The Voice of the People, as the breeze from the Back Basin wafts it in:
You can say what you please, but that feller Preston ain’t afraid of nobody. Gorman must be a first-class man, or else they wouldn’t knock him so much. Them Progressive Democrats has blowed up and bust already.
From Old Subscribers who make a specialty of discovering typographical errors in newspapers, and from little girls who speak pieces, and from big girls who ask “What do you think of Maeterlinck?” and from the Hopkinspisiceocentric theory of the universe--kind fates, deliver us!

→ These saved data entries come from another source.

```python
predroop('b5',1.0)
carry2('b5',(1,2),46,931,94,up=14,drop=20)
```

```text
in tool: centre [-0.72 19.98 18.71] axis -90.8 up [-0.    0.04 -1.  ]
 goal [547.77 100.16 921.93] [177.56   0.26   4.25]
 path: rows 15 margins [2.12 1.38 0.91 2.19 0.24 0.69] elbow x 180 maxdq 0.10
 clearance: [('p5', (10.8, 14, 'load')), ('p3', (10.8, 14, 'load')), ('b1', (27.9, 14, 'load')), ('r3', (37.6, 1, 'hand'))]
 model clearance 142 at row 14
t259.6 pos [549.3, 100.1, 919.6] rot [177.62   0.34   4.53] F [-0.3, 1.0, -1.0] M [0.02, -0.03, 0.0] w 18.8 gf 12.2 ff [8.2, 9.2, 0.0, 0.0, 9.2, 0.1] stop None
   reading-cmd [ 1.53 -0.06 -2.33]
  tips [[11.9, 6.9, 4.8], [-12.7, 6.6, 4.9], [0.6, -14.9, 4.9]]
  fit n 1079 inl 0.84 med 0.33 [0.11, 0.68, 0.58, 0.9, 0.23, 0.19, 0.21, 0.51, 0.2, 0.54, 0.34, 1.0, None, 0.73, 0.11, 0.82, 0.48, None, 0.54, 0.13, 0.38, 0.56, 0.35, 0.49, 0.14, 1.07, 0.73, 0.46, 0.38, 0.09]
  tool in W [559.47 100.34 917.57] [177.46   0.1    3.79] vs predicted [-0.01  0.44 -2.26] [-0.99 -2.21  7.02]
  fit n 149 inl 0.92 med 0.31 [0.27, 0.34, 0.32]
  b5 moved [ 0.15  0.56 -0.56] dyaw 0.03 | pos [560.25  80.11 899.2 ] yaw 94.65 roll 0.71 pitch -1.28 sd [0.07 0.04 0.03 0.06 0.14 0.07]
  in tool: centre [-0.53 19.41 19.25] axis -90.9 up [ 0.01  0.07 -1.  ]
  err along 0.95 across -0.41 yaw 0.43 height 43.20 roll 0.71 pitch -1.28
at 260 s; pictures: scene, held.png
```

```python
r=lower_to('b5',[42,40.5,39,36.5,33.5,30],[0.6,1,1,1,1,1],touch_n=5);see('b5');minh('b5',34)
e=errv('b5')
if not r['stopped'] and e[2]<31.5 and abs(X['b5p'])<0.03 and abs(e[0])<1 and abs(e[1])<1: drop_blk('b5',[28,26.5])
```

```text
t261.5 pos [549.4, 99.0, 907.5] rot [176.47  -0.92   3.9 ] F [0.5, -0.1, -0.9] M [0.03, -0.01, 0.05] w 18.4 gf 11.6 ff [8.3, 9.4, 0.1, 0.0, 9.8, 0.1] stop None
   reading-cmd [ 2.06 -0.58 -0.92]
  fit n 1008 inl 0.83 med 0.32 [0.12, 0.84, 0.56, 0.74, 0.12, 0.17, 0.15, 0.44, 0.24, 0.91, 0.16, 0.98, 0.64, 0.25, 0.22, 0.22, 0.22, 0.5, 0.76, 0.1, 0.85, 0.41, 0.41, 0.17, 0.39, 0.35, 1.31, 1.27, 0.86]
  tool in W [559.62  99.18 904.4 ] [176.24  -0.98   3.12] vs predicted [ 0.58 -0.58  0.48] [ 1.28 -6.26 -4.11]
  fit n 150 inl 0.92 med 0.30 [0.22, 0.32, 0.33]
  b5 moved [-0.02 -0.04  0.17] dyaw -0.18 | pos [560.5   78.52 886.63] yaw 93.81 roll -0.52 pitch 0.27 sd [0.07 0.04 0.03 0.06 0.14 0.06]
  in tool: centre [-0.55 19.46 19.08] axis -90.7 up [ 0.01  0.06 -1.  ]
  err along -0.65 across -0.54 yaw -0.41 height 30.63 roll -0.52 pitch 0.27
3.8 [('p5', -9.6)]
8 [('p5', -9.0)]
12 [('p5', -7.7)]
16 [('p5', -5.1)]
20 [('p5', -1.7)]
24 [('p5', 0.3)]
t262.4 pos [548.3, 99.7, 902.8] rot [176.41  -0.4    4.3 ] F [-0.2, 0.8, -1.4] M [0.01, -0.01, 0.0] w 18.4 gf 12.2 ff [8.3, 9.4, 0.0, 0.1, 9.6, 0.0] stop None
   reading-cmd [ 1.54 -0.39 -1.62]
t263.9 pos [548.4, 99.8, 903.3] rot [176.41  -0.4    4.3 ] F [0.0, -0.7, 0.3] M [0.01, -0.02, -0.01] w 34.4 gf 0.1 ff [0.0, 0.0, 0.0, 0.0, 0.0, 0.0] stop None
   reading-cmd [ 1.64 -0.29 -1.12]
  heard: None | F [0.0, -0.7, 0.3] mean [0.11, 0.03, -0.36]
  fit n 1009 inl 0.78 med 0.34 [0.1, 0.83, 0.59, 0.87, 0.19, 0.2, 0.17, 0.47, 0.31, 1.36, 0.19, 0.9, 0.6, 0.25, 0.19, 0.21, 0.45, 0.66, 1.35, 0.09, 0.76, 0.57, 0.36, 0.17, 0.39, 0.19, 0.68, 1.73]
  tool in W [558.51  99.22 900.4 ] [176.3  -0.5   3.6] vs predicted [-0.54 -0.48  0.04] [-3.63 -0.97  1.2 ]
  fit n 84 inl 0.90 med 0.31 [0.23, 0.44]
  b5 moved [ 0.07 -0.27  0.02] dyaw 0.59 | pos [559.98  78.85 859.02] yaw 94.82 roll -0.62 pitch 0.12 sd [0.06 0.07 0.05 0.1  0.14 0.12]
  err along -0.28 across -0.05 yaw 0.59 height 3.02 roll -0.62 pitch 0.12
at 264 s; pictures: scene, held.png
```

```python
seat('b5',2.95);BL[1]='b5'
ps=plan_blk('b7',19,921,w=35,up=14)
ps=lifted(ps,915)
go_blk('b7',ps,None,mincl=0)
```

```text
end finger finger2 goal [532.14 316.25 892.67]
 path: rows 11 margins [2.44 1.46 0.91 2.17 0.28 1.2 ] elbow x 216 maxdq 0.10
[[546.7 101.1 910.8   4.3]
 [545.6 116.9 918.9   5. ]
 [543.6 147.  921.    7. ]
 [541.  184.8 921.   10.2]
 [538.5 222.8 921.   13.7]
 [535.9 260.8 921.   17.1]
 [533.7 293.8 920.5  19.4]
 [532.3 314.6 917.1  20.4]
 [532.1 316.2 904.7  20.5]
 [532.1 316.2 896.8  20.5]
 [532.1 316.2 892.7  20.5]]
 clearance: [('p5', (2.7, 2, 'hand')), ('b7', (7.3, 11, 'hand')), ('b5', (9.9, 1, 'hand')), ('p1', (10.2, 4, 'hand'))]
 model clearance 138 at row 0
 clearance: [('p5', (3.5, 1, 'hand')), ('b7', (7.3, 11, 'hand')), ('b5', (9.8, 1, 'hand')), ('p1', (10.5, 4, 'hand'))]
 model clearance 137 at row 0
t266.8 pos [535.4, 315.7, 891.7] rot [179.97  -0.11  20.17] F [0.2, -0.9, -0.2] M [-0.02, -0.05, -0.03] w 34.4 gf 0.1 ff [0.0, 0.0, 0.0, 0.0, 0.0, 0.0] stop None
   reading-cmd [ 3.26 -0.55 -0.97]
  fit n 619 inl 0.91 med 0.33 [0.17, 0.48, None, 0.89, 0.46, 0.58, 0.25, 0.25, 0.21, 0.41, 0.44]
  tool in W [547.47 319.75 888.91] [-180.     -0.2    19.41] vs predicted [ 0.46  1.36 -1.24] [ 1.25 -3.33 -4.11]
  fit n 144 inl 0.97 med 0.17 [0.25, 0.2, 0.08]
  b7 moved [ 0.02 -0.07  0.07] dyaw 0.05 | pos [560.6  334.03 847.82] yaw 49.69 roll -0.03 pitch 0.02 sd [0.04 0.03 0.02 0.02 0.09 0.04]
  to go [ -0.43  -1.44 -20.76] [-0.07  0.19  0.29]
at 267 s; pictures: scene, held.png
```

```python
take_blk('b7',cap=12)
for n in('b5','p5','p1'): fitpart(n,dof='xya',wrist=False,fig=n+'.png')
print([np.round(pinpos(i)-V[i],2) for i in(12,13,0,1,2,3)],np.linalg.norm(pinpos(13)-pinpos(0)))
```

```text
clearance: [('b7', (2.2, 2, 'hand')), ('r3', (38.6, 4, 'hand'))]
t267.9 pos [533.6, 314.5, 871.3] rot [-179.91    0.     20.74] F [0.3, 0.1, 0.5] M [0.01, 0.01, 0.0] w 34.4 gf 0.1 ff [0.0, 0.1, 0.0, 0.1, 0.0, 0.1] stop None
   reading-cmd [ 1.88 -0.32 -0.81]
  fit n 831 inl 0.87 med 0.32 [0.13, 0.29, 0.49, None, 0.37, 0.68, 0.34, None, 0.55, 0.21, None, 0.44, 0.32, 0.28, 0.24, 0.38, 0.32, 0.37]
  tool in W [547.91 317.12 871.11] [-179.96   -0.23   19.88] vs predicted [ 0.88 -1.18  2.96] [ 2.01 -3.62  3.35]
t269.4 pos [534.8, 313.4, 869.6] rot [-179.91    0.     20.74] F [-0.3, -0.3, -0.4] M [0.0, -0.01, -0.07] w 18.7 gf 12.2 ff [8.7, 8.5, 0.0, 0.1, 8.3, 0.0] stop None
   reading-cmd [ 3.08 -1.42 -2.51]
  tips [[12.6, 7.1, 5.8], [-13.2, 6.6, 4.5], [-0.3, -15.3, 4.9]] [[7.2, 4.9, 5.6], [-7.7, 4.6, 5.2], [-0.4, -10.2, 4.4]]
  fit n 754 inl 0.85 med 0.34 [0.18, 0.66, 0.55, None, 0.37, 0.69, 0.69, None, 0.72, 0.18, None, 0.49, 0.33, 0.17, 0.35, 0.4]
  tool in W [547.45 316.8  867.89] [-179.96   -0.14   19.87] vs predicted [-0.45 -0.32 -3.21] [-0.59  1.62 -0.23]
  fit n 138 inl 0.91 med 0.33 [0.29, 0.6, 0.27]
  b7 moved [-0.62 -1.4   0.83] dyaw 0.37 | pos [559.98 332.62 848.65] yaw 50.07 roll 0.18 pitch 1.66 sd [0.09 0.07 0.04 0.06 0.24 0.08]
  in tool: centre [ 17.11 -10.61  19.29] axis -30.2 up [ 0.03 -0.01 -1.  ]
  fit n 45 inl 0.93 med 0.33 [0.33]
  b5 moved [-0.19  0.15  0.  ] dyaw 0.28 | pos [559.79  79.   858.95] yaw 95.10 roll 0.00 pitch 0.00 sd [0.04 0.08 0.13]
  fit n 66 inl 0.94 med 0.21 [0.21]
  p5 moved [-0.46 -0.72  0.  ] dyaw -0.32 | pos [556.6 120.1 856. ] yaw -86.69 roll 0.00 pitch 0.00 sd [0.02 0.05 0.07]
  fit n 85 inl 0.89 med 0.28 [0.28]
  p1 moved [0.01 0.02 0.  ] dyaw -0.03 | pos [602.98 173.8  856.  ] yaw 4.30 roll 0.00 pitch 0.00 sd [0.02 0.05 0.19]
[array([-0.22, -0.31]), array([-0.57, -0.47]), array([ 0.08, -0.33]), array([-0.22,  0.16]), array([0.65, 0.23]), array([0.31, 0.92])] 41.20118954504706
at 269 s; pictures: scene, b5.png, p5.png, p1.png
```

From wedding invitations, sciatica, breach of promise suits, “No Smoking” signs, Christmas presents, glided chairs, tight collars and Fletcherism, kind fates, deliver us!
From resilient beefsteaks, mummified eggs, icy soups, fibrous asparagus, glassy potatoes, soggy bread, fresh-water oysters and greasy chops, kind fates, deliver us!
From elderly ladies with sure cures for toothache, gout and tonsilitis, kind fates, deliver us!
Only three years, eight months and three weeks more!